If you are a crypto trader, you must have thought at least once about how to scalp crypto!
In a progressive modern society, technology has enabled us to generate different sources of income for all people. People are now moving from conventional methods of generating money to things that interest them, and a perfect example of this is trading crypto!
If you are a beginner and want this thought to come to fruition, you are at the perfect place! A crypto trader always has keen eyes and a futuristic approach to everything they do.
It would help if you were prepared to accept whatever comes your way and take risks when necessary. With this ” How to scalp crypto ?” guide, you will learn that!
Scalping is one such technique that requires you to strategically plan out the inside-outs of what you do and when you do it.
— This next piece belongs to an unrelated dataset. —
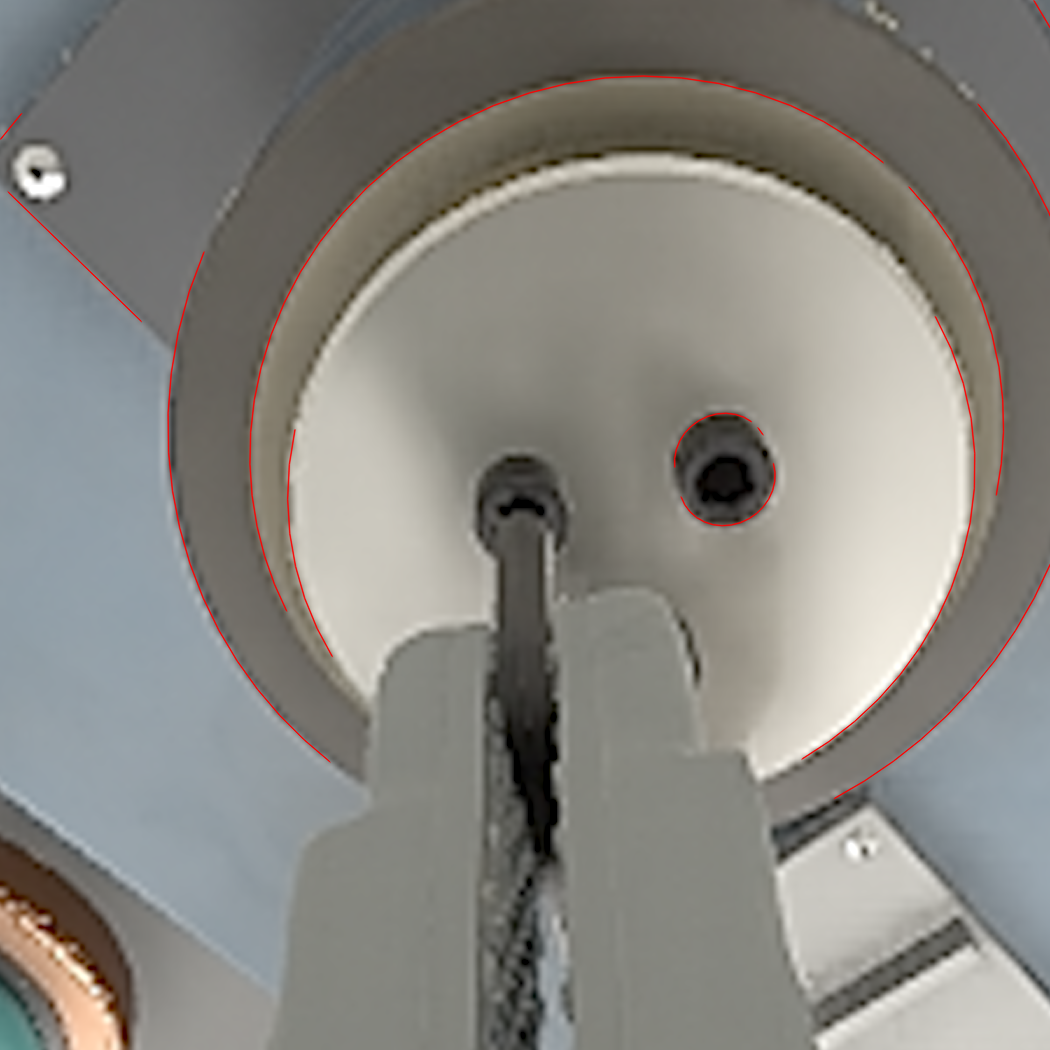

But, you absolutely need not worry, as this article will elaborate on tips and tactics to scalp crypto for beginners.
If you are looking to invest in crypto and don’t know where to start, visit BitcoinxApp and become a crypto trader right away! Now, let us understand what scalping means to understand the strategies better.
What Does One Mean by Scalping in the World of Crypto?
If you are here reading this, you might probably have a slight idea of what it means when one says ‘scalp crypto’. If you don’t, no worries! Scalping, in simple words, trading the small time frame like a minute or five-minute chart for gains such as day-trading.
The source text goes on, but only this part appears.